Um 31 Meter verschoben

Eine offenkundig barocke Kirche, die aber so seltsam auf einem recht neuen steinverkleideten Betonsockel steht – das kann eigentlich nicht der originale Zustand gewesen sein. Und richtig: Als sie ursprünglich gebaut wurde, stand sie woanders und schon gar nicht auf Beton. Dahinter steckt eine gewaltige technische Leistung.

Zurück zum Anfang: Die Kapelle der Heiligen Maria Magdalena (Kaple svaté Máří Magdaleny) am heutigen Edvard-Beneš-Ufer (Nábřeží Edvarda Beneše 337/8) im Stadtteil Holešovice entstand 1635. Sie war das Werk des aus Italien stammenden Architekten Giovanni Domenico de Barifis, der auch sonst etliche Spuren in Prag hinterlassen hat. Er baute sie im Auftrag des Probstes Chrysostomus Trembský für den im 13. Jahrhundert von der böhmischen Nationalheiligen Agnes von Böhmen gegründeten Ritterorden der Kreuzherren mit dem roten Stern. Der Orden besaß an dieser Stelle des Ufers auch Ländereien, insbesondere einen Weinberg.

Die Moldau war damals noch nicht so stark von von Uferbefestigungen eingemauert und das Wasser floß längst nicht so träge daher, wie es das heute tut, wo nur noch Touristenboote gemächlich auf- und abschippern. Daher war die Kapelle nicht nur als Außenposten der Klosterökonomie gedacht, sondern auch als Gebetsstätte für die Schiffer und Flößer (siehe auch hier), die hier Gott danken konnten, dass sie nicht von den gefährlichen Wogen und Stromschnellen des Flusses verschlungen worden waren.

Aber sie war eben dennoch Klosterbesitz und der wurde 1784 unausweichlich Ziel der berühmten/berüchtigten Kirchenreformen von Kaiser Joseph II., die in diesem Falle nichts weiter als Auflösung und Enteignung bedeuteten. Von nun an fristete die kleine Barockkapelle ihr Dasein als Lagerhaus. Zu Beginn des 20. Jahrhundert entwickelte sich allerdings eine höhere kulturelle Sensibilität in solchen Dingen und die Kapelle wurde deshalb renoviert und 1908 der Altkatholischen Kirche übertragen. Die recht kleine Gemeinde hatte in der Kapelle mit ihren rund 30 Sitzmöglichkeiten Platz genug, um sie als Gemeindekirche zu nutzen. Aber dieses Glück für die Kapelle und ihre Gemeinde drohte 1956 dramatisch zu Ende zu gehen.

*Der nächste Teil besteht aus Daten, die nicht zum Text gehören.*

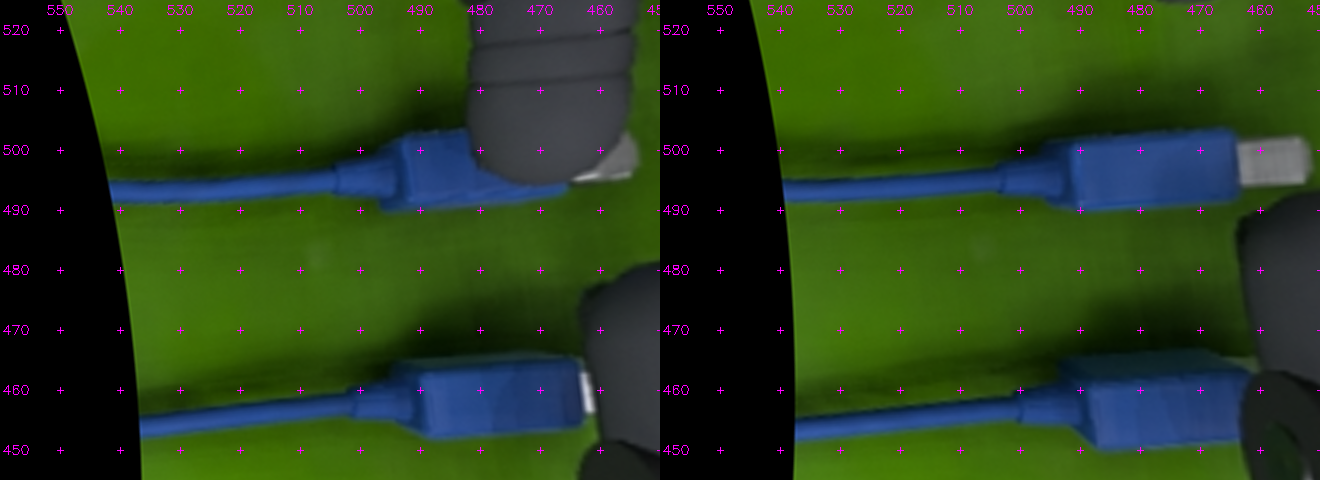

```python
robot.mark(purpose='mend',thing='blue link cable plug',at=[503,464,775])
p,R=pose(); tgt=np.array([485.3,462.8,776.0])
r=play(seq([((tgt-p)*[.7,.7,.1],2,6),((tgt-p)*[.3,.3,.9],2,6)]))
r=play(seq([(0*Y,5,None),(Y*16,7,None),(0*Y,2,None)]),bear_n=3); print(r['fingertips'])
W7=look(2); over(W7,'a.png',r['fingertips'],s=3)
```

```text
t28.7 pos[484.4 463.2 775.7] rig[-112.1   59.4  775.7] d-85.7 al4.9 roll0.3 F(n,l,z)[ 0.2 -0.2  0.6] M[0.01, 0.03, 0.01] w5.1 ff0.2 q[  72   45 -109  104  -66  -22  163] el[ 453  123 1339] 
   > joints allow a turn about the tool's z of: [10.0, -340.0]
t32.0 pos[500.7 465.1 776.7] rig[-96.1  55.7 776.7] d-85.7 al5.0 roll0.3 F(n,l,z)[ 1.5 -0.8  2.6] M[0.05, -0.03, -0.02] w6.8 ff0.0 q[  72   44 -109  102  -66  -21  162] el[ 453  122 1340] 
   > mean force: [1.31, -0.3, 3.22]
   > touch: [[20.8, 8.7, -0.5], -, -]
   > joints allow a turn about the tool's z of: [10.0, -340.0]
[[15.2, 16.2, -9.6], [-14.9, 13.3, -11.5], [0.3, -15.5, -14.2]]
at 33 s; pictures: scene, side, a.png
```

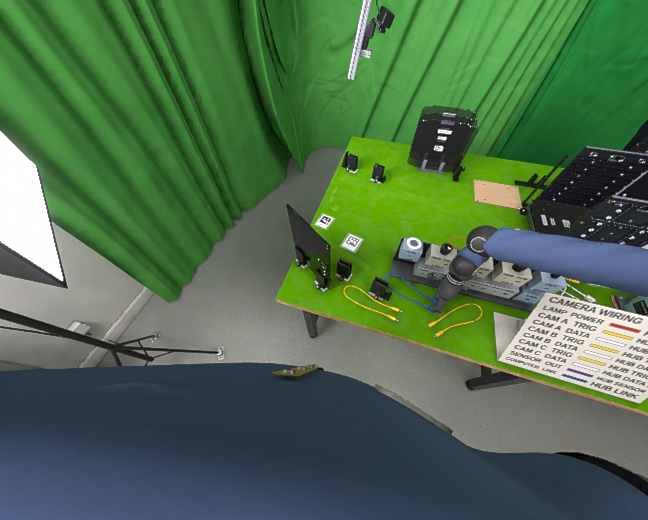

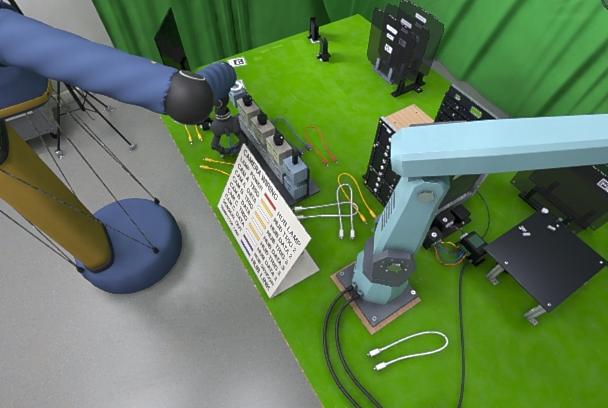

Zu dieser Zeit baute man das Ufer mit einer großen Straße aus, veränderte die Ausfahrt der direkt daneben befindlichen Čech-Brücke (Čechův most) und plante oben auf dem Hügel das große Stalin Denkmal, das zwar im Zuge der Entstalinisierung 1962 wieder abgerissen wurde, das aber große landschaftliche Veränderungen mit sich brachte. Kurz: Die Kapelle stand im Wege. Sie sollte abgerissen werden. Doch da kam in letzter Sekunde der Retter in der Not! Der als Spezialist für Brückenbau bekannte Architekt und Konstrukteur Stanislav Bechyně hatte einen genialen Plan entwickelt, wie man das Gebäude retten konnte, ohne die Bauprojekte am Moldauufer zu beeinträchtigen.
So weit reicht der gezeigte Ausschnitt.